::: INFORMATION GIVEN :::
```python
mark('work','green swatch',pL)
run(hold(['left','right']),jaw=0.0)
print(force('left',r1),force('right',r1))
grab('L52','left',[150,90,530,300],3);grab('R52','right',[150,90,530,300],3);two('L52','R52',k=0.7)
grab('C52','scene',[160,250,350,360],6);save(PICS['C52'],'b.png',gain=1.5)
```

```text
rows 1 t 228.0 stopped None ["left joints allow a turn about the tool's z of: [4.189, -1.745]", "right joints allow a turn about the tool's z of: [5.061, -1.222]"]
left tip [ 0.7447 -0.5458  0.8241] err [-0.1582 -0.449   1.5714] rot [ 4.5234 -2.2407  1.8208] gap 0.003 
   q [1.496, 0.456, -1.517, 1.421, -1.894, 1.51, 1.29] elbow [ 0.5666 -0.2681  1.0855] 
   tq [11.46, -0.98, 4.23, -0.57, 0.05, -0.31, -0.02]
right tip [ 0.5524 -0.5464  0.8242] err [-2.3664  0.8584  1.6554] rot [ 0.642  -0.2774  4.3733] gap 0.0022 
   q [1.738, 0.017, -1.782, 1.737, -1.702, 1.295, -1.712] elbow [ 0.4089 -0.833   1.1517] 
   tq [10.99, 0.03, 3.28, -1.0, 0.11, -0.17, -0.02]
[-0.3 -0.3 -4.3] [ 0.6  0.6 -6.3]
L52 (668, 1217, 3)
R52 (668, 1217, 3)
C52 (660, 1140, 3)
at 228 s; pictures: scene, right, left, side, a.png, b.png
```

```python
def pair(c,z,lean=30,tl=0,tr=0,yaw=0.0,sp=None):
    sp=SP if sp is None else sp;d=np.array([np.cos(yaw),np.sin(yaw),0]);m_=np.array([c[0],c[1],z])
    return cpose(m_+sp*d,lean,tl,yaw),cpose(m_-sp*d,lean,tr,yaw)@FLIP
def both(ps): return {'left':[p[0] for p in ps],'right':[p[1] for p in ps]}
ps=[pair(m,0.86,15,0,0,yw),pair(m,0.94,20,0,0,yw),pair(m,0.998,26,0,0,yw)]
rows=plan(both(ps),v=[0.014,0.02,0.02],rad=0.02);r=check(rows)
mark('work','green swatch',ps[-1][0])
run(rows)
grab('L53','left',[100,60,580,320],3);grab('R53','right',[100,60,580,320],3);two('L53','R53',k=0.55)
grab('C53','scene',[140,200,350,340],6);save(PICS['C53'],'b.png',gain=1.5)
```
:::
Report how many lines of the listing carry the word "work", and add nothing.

2